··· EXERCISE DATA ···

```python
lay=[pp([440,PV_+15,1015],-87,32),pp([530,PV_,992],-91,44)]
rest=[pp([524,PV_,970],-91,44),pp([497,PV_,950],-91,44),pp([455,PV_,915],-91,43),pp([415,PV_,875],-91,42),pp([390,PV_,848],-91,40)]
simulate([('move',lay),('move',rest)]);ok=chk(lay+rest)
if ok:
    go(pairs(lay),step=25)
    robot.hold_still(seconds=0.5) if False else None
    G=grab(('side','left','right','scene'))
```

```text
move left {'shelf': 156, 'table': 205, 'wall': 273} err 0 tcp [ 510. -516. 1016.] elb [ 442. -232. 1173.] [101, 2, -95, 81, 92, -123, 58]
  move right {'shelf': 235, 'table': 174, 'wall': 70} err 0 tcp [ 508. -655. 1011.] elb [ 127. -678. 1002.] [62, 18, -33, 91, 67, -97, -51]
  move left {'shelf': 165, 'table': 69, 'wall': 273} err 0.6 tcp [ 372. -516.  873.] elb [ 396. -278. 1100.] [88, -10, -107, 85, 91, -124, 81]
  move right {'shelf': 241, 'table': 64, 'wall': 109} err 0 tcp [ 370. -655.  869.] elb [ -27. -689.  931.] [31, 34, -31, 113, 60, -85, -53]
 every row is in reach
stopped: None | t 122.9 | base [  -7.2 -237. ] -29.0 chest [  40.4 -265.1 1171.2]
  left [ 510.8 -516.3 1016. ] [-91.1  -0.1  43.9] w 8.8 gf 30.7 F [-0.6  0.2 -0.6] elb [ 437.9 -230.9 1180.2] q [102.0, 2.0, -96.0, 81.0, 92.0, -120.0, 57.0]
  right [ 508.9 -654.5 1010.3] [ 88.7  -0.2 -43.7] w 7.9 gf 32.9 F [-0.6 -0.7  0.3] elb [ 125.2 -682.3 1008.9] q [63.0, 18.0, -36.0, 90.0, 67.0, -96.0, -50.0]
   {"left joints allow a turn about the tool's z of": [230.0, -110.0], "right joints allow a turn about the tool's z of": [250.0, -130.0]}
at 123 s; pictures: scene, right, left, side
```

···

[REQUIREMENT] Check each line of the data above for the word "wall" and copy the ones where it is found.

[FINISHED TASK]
move left {'shelf': 156, 'table': 205, 'wall': 273} err 0 tcp [ 510. -516. 1016.] elb [ 442. -232. 1173.] [101, 2, -95, 81, 92, -123, 58]
  move right {'shelf': 235, 'table': 174, 'wall': 70} err 0 tcp [ 508. -655. 1011.] elb [ 127. -678. 1002.] [62, 18, -33, 91, 67, -97, -51]
  move left {'shelf': 165, 'table': 69, 'wall': 273} err 0.6 tcp [ 372. -516.  873.] elb [ 396. -278. 1100.] [88, -10, -107, 85, 91, -124, 81]
  move right {'shelf': 241, 'table': 64, 'wall': 109} err 0 tcp [ 370. -655.  869.] elb [ -27. -689.  931.] [31, 34, -31, 113, 60, -85, -53]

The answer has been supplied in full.